IU Professor Says Earthquake an Oddity for Hoosier State
An Indiana University faculty member says he has learned to accept that earthquakes can take place in unexpected places.
But Geological Sciences Professor Michael Hamburger said there is a little known 10-mile area in Central Indiana called the Sharpsville fault, and believes that is where Thursday morning's magnitude 3.8 quake originated. The tremor located just north of Indianapolis was felt in four other states, including Illinois, but there were no injuries and very little damage was reported.
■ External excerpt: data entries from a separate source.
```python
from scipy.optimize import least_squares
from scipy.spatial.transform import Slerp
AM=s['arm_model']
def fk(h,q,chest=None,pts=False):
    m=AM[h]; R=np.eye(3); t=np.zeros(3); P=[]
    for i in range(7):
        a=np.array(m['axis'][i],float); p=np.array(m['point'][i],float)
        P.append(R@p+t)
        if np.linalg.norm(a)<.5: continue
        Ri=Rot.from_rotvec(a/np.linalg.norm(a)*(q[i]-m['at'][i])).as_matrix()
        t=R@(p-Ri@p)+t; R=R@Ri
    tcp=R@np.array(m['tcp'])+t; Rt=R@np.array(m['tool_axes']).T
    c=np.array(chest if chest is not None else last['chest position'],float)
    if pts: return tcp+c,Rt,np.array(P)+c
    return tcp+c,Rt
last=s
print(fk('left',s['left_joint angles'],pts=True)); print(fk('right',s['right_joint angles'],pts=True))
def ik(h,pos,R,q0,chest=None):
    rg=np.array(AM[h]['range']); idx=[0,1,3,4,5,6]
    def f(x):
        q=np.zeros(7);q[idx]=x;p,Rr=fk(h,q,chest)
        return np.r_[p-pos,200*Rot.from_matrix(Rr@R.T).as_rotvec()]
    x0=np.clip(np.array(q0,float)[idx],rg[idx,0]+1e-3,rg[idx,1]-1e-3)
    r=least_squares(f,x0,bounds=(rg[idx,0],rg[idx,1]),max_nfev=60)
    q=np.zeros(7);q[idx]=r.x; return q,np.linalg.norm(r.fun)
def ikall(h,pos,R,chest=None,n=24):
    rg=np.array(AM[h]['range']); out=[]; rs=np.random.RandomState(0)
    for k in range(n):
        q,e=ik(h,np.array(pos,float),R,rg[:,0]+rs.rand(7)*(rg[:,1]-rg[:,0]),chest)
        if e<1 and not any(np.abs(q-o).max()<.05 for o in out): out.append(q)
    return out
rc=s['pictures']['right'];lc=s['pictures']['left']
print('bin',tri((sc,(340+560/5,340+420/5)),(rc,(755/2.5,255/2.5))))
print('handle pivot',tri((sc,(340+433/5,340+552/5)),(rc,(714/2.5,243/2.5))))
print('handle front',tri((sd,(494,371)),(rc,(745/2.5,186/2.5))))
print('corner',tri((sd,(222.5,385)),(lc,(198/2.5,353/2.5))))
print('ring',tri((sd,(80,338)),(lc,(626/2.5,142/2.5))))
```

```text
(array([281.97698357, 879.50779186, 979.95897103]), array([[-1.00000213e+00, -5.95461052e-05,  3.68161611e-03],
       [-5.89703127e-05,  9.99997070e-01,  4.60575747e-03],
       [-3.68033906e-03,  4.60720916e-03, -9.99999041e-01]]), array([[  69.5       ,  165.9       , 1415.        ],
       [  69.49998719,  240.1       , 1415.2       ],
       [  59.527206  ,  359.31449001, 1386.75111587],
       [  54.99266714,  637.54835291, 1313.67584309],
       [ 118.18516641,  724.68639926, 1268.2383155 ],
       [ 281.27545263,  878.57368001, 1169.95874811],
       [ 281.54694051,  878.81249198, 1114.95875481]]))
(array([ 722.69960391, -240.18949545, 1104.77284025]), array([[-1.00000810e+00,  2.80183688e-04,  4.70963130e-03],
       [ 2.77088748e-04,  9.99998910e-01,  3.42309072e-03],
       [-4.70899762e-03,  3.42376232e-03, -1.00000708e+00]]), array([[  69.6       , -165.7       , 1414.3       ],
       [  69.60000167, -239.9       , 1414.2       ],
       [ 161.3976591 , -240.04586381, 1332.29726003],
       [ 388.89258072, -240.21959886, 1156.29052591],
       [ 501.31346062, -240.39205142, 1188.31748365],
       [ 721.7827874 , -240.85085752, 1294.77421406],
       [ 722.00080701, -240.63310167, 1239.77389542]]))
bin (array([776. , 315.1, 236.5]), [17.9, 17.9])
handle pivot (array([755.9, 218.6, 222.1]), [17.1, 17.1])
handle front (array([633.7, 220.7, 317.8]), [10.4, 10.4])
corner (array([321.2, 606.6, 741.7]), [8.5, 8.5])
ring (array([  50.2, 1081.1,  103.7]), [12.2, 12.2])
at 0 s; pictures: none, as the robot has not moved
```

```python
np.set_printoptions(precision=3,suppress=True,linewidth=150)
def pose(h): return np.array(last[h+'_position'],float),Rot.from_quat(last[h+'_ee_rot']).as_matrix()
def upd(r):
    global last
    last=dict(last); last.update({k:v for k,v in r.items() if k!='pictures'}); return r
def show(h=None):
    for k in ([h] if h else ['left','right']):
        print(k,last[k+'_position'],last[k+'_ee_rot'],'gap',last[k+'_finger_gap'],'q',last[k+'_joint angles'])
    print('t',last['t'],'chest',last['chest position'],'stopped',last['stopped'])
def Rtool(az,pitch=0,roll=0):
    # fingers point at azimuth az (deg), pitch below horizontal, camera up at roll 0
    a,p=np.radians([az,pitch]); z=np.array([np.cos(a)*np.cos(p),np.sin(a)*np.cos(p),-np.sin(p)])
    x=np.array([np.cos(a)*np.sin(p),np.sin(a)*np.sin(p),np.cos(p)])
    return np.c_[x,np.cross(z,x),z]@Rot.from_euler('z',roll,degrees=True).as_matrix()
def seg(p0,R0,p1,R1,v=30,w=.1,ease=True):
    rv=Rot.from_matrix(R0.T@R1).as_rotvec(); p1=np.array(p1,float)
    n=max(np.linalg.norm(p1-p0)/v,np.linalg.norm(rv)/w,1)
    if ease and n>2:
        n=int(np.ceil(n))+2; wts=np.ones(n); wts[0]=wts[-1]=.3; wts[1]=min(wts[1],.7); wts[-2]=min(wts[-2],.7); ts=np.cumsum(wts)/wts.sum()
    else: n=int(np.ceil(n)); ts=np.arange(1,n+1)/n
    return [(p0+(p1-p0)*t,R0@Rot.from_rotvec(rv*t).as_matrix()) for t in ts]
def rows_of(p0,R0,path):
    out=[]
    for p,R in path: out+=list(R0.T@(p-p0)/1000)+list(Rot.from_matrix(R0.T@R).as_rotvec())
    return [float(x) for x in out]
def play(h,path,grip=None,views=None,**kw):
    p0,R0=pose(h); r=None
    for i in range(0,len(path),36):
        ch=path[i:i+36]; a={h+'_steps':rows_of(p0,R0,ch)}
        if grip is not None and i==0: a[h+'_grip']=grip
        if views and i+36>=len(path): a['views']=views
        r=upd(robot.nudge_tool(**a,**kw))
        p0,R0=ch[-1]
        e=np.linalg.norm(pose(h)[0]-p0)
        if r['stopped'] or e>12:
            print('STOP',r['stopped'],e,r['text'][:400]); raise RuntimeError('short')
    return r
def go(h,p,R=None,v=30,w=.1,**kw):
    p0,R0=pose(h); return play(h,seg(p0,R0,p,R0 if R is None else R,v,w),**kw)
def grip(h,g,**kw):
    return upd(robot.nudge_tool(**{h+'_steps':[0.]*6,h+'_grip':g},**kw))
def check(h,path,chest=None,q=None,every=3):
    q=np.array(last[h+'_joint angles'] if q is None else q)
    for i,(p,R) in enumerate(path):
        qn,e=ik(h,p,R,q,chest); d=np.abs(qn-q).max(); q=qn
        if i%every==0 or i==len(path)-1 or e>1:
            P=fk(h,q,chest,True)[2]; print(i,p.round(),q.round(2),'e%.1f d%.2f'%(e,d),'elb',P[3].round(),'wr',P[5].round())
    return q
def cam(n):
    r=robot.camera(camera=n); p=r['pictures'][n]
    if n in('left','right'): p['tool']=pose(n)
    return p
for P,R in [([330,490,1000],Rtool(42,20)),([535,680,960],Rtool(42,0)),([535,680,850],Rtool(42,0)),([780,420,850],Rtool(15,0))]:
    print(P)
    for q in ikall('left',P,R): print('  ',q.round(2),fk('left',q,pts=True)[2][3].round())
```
Hamburger said pinpointing a source for the quake will take some time.
"One of the distinct problems is that earthquakes tend to happen fairly deep in the earth's crust, and the fractures that we see at the surface are quite superficial," Hamburger said. "They're mostly in sedimentary layers and we really need to do some imaging of the deeper architecture of the earth's crust in order to figure our what are the structures that are causing these earthquakes."
Hamburger said earthquakes in isolated places are not that unusual, and they are felt over a large area, citing the magnitude 5.2 Wabash Valley quake from April of 2008, when Illinois and at least 16 other states felt the impact. The majority of heavy activity comes from the Wabash Valley and New Madrid Seismic Zones.
Hamburger said he has heard only minor damage reports coming out of Indiana, including some of cracked pavement, but no structural damage. Despite the lack of earthquakes in Indiana, Hamburger said there are quake-resistant design codes for all of the state's public buildings.